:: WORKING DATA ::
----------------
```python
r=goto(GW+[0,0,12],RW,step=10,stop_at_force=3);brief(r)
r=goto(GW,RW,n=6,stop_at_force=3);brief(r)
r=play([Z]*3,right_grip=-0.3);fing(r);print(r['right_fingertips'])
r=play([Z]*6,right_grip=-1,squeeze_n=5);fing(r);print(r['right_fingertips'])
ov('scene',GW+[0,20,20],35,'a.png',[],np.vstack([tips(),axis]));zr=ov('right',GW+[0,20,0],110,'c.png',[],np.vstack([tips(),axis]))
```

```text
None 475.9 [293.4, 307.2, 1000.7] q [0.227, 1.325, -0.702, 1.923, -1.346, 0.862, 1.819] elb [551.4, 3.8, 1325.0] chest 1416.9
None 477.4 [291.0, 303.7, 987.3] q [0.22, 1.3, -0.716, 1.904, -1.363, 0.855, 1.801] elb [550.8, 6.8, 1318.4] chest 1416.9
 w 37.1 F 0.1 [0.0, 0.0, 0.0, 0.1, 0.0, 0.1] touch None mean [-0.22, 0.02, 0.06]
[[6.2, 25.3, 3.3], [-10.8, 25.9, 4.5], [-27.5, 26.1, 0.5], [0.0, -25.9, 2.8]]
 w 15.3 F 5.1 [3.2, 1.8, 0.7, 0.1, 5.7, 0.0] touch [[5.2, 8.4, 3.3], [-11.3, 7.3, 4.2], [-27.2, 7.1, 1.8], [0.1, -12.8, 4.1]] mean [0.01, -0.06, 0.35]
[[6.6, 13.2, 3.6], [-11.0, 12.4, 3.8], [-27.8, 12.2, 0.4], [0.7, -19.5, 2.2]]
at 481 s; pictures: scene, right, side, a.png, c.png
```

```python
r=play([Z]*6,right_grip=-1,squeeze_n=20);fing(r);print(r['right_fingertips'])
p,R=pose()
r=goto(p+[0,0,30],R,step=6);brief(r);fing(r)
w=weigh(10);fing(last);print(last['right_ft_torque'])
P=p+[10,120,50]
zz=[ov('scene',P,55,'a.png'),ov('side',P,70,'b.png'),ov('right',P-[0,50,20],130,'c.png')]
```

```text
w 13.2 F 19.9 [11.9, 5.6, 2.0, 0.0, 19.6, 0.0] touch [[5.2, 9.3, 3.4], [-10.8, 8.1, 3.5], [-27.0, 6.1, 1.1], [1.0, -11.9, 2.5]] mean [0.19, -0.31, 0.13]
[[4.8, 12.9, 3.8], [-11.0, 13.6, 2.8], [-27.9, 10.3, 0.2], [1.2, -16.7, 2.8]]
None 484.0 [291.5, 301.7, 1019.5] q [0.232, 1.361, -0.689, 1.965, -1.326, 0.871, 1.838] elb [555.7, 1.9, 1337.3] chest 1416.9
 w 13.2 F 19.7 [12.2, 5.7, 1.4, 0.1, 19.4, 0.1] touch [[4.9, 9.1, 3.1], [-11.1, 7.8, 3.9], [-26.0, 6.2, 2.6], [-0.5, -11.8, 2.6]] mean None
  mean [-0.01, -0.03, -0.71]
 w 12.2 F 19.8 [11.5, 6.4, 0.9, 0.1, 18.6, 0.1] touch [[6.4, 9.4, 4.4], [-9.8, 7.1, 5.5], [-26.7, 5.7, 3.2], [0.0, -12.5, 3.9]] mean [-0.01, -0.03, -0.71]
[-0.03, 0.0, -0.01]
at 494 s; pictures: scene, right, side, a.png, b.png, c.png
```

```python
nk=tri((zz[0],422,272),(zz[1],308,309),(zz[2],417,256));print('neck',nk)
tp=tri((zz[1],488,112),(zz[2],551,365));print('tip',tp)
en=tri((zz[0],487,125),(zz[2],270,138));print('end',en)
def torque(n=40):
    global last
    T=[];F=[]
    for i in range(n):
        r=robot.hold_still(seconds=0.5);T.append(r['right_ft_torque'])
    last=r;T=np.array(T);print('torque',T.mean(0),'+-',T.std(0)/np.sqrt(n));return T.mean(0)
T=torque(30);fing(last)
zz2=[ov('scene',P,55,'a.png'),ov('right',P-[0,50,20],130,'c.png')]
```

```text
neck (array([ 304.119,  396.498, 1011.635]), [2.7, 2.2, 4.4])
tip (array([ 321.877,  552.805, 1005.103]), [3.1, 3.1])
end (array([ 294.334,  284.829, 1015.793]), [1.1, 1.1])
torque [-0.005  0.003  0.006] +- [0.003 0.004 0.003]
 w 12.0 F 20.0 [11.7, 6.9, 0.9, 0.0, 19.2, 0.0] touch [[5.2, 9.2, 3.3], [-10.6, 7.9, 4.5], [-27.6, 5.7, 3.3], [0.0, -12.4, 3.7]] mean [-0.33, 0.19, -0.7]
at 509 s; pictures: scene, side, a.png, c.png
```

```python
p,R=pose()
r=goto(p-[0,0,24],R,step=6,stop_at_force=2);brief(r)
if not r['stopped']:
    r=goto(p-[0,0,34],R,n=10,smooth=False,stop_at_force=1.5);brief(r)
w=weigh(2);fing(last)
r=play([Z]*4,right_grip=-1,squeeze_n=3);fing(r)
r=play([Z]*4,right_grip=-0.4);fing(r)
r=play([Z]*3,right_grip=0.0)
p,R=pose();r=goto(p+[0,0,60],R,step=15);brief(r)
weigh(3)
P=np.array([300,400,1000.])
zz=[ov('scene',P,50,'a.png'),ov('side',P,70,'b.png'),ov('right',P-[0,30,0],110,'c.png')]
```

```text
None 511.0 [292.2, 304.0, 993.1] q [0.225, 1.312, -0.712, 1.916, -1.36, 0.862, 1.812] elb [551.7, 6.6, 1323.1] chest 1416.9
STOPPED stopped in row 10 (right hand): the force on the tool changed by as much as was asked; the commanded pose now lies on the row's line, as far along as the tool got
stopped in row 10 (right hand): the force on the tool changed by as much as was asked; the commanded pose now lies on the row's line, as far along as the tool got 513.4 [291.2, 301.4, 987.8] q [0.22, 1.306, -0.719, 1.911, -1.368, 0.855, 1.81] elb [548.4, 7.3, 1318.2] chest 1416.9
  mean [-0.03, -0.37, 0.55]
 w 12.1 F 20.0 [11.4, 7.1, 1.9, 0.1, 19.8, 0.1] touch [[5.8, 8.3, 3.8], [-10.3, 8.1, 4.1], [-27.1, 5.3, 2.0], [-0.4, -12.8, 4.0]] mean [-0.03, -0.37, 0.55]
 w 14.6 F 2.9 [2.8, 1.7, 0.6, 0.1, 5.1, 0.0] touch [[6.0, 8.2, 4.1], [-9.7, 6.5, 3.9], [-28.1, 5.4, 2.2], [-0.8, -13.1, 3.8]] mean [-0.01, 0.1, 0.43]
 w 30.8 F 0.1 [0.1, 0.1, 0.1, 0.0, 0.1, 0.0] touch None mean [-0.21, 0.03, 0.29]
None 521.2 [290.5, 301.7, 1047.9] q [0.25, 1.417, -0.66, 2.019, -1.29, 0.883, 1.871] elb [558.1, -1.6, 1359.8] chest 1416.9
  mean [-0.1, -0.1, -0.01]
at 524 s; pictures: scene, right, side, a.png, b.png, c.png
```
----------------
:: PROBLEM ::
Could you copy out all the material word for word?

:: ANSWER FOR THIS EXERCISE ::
```python
r=goto(GW+[0,0,12],RW,step=10,stop_at_force=3);brief(r)
r=goto(GW,RW,n=6,stop_at_force=3);brief(r)
r=play([Z]*3,right_grip=-0.3);fing(r);print(r['right_fingertips'])
r=play([Z]*6,right_grip=-1,squeeze_n=5);fing(r);print(r['right_fingertips'])
ov('scene',GW+[0,20,20],35,'a.png',[],np.vstack([tips(),axis]));zr=ov('right',GW+[0,20,0],110,'c.png',[],np.vstack([tips(),axis]))
```

```text
None 475.9 [293.4, 307.2, 1000.7] q [0.227, 1.325, -0.702, 1.923, -1.346, 0.862, 1.819] elb [551.4, 3.8, 1325.0] chest 1416.9
None 477.4 [291.0, 303.7, 987.3] q [0.22, 1.3, -0.716, 1.904, -1.363, 0.855, 1.801] elb [550.8, 6.8, 1318.4] chest 1416.9
 w 37.1 F 0.1 [0.0, 0.0, 0.0, 0.1, 0.0, 0.1] touch None mean [-0.22, 0.02, 0.06]
[[6.2, 25.3, 3.3], [-10.8, 25.9, 4.5], [-27.5, 26.1, 0.5], [0.0, -25.9, 2.8]]
 w 15.3 F 5.1 [3.2, 1.8, 0.7, 0.1, 5.7, 0.0] touch [[5.2, 8.4, 3.3], [-11.3, 7.3, 4.2], [-27.2, 7.1, 1.8], [0.1, -12.8, 4.1]] mean [0.01, -0.06, 0.35]
[[6.6, 13.2, 3.6], [-11.0, 12.4, 3.8], [-27.8, 12.2, 0.4], [0.7, -19.5, 2.2]]
at 481 s; pictures: scene, right, side, a.png, c.png
```

```python
r=play([Z]*6,right_grip=-1,squeeze_n=20);fing(r);print(r['right_fingertips'])
p,R=pose()
r=goto(p+[0,0,30],R,step=6);brief(r);fing(r)
w=weigh(10);fing(last);print(last['right_ft_torque'])
P=p+[10,120,50]
zz=[ov('scene',P,55,'a.png'),ov('side',P,70,'b.png'),ov('right',P-[0,50,20],130,'c.png')]
```

```text
w 13.2 F 19.9 [11.9, 5.6, 2.0, 0.0, 19.6, 0.0] touch [[5.2, 9.3, 3.4], [-10.8, 8.1, 3.5], [-27.0, 6.1, 1.1], [1.0, -11.9, 2.5]] mean [0.19, -0.31, 0.13]
[[4.8, 12.9, 3.8], [-11.0, 13.6, 2.8], [-27.9, 10.3, 0.2], [1.2, -16.7, 2.8]]
None 484.0 [291.5, 301.7, 1019.5] q [0.232, 1.361, -0.689, 1.965, -1.326, 0.871, 1.838] elb [555.7, 1.9, 1337.3] chest 1416.9
 w 13.2 F 19.7 [12.2, 5.7, 1.4, 0.1, 19.4, 0.1] touch [[4.9, 9.1, 3.1], [-11.1, 7.8, 3.9], [-26.0, 6.2, 2.6], [-0.5, -11.8, 2.6]] mean None
  mean [-0.01, -0.03, -0.71]
 w 12.2 F 19.8 [11.5, 6.4, 0.9, 0.1, 18.6, 0.1] touch [[6.4, 9.4, 4.4], [-9.8, 7.1, 5.5], [-26.7, 5.7, 3.2], [0.0, -12.5, 3.9]] mean [-0.01, -0.03, -0.71]
[-0.03, 0.0, -0.01]
at 494 s; pictures: scene, right, side, a.png, b.png, c.png
```

```python
nk=tri((zz[0],422,272),(zz[1],308,309),(zz[2],417,256));print('neck',nk)
tp=tri((zz[1],488,112),(zz[2],551,365));print('tip',tp)
en=tri((zz[0],487,125),(zz[2],270,138));print('end',en)
def torque(n=40):
    global last
    T=[];F=[]
    for i in range(n):
        r=robot.hold_still(seconds=0.5);T.append(r['right_ft_torque'])
    last=r;T=np.array(T);print('torque',T.mean(0),'+-',T.std(0)/np.sqrt(n));return T.mean(0)
T=torque(30);fing(last)
zz2=[ov('scene',P,55,'a.png'),ov('right',P-[0,50,20],130,'c.png')]
```

```text
neck (array([ 304.119,  396.498, 1011.635]), [2.7, 2.2, 4.4])
tip (array([ 321.877,  552.805, 1005.103]), [3.1, 3.1])
end (array([ 294.334,  284.829, 1015.793]), [1.1, 1.1])
torque [-0.005  0.003  0.006] +- [0.003 0.004 0.003]
 w 12.0 F 20.0 [11.7, 6.9, 0.9, 0.0, 19.2, 0.0] touch [[5.2, 9.2, 3.3], [-10.6, 7.9, 4.5], [-27.6, 5.7, 3.3], [0.0, -12.4, 3.7]] mean [-0.33, 0.19, -0.7]
at 509 s; pictures: scene, side, a.png, c.png
```

```python
p,R=pose()
r=goto(p-[0,0,24],R,step=6,stop_at_force=2);brief(r)
if not r['stopped']:
    r=goto(p-[0,0,34],R,n=10,smooth=False,stop_at_force=1.5);brief(r)
w=weigh(2);fing(last)
r=play([Z]*4,right_grip=-1,squeeze_n=3);fing(r)
r=play([Z]*4,right_grip=-0.4);fing(r)
r=play([Z]*3,right_grip=0.0)
p,R=pose();r=goto(p+[0,0,60],R,step=15);brief(r)
weigh(3)
P=np.array([300,400,1000.])
zz=[ov('scene',P,50,'a.png'),ov('side',P,70,'b.png'),ov('right',P-[0,30,0],110,'c.png')]
```

```text
None 511.0 [292.2, 304.0, 993.1] q [0.225, 1.312, -0.712, 1.916, -1.36, 0.862, 1.812] elb [551.7, 6.6, 1323.1] chest 1416.9
STOPPED stopped in row 10 (right hand): the force on the tool changed by as much as was asked; the commanded pose now lies on the row's line, as far along as the tool got
stopped in row 10 (right hand): the force on the tool changed by as much as was asked; the commanded pose now lies on the row's line, as far along as the tool got 513.4 [291.2, 301.4, 987.8] q [0.22, 1.306, -0.719, 1.911, -1.368, 0.855, 1.81] elb [548.4, 7.3, 1318.2] chest 1416.9
  mean [-0.03, -0.37, 0.55]
 w 12.1 F 20.0 [11.4, 7.1, 1.9, 0.1, 19.8, 0.1] touch [[5.8, 8.3, 3.8], [-10.3, 8.1, 4.1], [-27.1, 5.3, 2.0], [-0.4, -12.8, 4.0]] mean [-0.03, -0.37, 0.55]
 w 14.6 F 2.9 [2.8, 1.7, 0.6, 0.1, 5.1, 0.0] touch [[6.0, 8.2, 4.1], [-9.7, 6.5, 3.9], [-28.1, 5.4, 2.2], [-0.8, -13.1, 3.8]] mean [-0.01, 0.1, 0.43]
 w 30.8 F 0.1 [0.1, 0.1, 0.1, 0.0, 0.1, 0.0] touch None mean [-0.21, 0.03, 0.29]
None 521.2 [290.5, 301.7, 1047.9] q [0.25, 1.417, -0.66, 2.019, -1.29, 0.883, 1.871] elb [558.1, -1.6, 1359.8] chest 1416.9
  mean [-0.1, -0.1, -0.01]
at 524 s; pictures: scene, right, side, a.png, b.png, c.png
```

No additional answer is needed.